Über uns

Der Verein

Zusammenwachsen. Weiterdenken. Das sind die Intentionen, mit denen das ost-west-forum Gut Gödelitz e.V. 1998 als überparteilicher Verein gegründet wurde. Sein Ziel ist es, zur Verständigung zwischen den Teilen des wiedervereinigten Deutschlands und zwischen europäischen Sichtweisen beizutragen und die Grundsätze des sozialen und demokratischen Rechtsstaates in Zeiten der Globalisierung zu bewahren. Alles mit Blick auf aktuelle und historische Hintergründe, wirtschaftliche Tendenzen, politische und kulturelle Entwicklungen und persönliche Biografien, die unser Zusammenleben beeinflussen. Vorträge. Seminare und andere Veranstaltungen auf Gut Gödelitz tragen zur aktiven Auseinandersetzung mit der Gesellschaft bei, vermitteln Werte und wollen vor allem zum Weiterdenken animieren. Denn Zusammenwachsen kann eine Gesellschaft nur dann, wenn sich jeder aktiv einbringt.

Die Biografiegespräche

Ziel der Gödelitzer Biografiegespräche ist es, Menschen, die in unterschiedlichen kulturellen und gesellschaftlichen Kontexten aufwuchsen, einander näher zu bringen.

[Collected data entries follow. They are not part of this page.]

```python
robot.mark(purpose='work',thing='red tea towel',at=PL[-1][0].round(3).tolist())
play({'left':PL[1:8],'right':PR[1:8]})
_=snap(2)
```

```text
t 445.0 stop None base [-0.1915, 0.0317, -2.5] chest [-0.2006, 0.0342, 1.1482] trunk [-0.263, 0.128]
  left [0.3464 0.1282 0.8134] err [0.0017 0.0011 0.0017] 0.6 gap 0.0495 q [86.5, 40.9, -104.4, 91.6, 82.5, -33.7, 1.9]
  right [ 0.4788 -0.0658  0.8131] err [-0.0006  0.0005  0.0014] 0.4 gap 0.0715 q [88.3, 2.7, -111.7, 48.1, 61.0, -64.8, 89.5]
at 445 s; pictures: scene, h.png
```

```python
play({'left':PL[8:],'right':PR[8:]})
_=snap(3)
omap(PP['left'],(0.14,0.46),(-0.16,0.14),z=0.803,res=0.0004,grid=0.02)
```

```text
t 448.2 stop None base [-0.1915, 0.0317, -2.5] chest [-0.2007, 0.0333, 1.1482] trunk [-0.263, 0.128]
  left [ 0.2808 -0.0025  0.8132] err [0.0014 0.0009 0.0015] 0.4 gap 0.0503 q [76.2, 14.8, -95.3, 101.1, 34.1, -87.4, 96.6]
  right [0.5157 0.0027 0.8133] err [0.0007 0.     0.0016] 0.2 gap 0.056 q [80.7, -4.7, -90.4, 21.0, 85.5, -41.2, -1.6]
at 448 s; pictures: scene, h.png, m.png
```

Mit den 1994 von Axel Schmidt-Gödelitz initiierten Biografierunden zwischen Ost-und Westdeutschen sollen vor allem die tiefgehenden Vorurteilsstrukturen aufgebrochen werden, die die Beziehungen zwischen Ost- und Westdeutschen belasten und die innere Einheit Deutschlands unvollendet lassen.

Seit 2009 wird das Gödelitzer Biografiemodell auch für den interkulturellen Dialog angewendet. Das ost-west-forum Gut Gödelitz e.V. veranstaltet seitdem in mehreren Bundesländern mit örtlichen Verantwortlichen Biografiegespräche zwischen Deutschen und Menschen, die aus der Türkei nach Deutschland gekommen sind. Im Jahr 2017  wurde das Gesprächsmodell erweitert um andere Zuwanderergruppen und Menschen mit einer Fluchtgeschichte. Außerdem gibt es Gespräche zwischen Deutschen und Polen und Deutschen und Russen.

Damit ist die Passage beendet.